Department of Clinical Laboratory Diagnostics, Clinical Medical Hospital in Białystok, Białystok, Poland.
Department of Clinical Laboratory Diagnostics, Medical University of Białystok, Białystok, Poland.
Med Sci Monit. 2023 Aug 31;29:e941109. doi: 10.12659/MSM.941109.
BACKGROUND Thromboembolic episodes, which are largely mediated by blood platelets, are prevalent chronic complications of diabetes. The mean platelet volume (MPV) serves as a marker for in vivo platelet activation. This study aimed to assess the factors influencing MPV in 106 patients with type 2 diabetes, compared with 59 non-diabetic individuals at a single center in Poland. MATERIAL AND METHODS We performed linear regression analysis, with MPV as the dependent variable and factors such as age, sex, thrombopoiesis-influencing cytokines, blood pressure, body mass index, glycosylated hemoglobin percentage, platelet count, large platelet count, lipid profile parameters, creatinine concentration, estimated glomerular filtration rate, treatment modalities, and comorbidities as independent variables. MPV was measured using the ADVIA 2120 hematology analyzer, with a reference range of 7-12 fL. RESULTS The analysis revealed that in patients with type 2 diabetes, an increase in platelet count by 10×10³/μL resulted in a decrease in MPV by 0.05 (P<0.001), while an increase in large platelet count by 1×10³/μL led to an increase in MPV by 0.18 (P<0.001). Additionally, patients taking ß-blockers or insulin had lower MPVs by 0.77 (P=0.008) and 5.63 (P<0.001), respectively, compared with those not on these medications. CONCLUSIONS This study delineates the relationship between MPV, platelet parameters, and treatment modalities in type 2 diabetes, paving the way for further research to elucidate underlying mechanisms and potential clinical applications.
血栓栓塞事件在很大程度上由血小板介导,是糖尿病的常见慢性并发症。平均血小板体积(MPV)可作为体内血小板活化的标志物。本研究旨在评估波兰单一中心 106 例 2 型糖尿病患者与 59 例非糖尿病患者的 MPV 相关影响因素。

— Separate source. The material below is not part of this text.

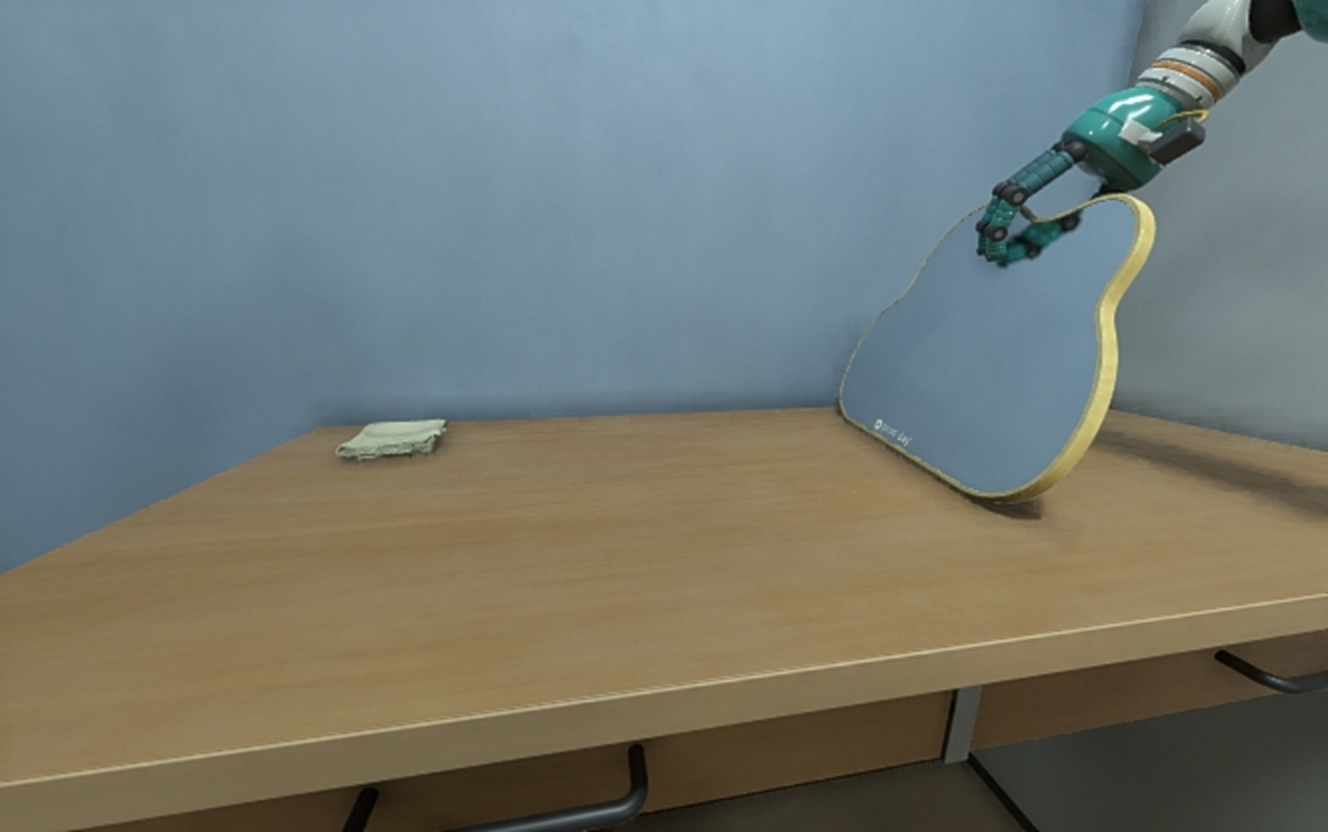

我们进行了线性回归分析,以 MPV 为因变量,年龄、性别、影响血小板生成的细胞因子、血压、体重指数、糖化血红蛋白百分比、血小板计数、大血小板计数、血脂谱参数、肌酐浓度、估计肾小球滤过率、治疗方式和合并症等因素为自变量。使用 ADVIA 2120 血液学分析仪测量 MPV,参考范围为 7-12 fL。
分析显示,在 2 型糖尿病患者中,血小板计数增加 10×10³/μL,MPV 降低 0.05(P<0.001),大血小板计数增加 1×10³/μL,MPV 升高 0.18(P<0.001)。此外,服用β受体阻滞剂或胰岛素的患者 MPV 分别降低 0.77(P=0.008)和 5.63(P<0.001)。
本研究阐明了 2 型糖尿病患者 MPV、血小板参数和治疗方式之间的关系,为进一步研究阐明潜在机制和潜在临床应用奠定了基础。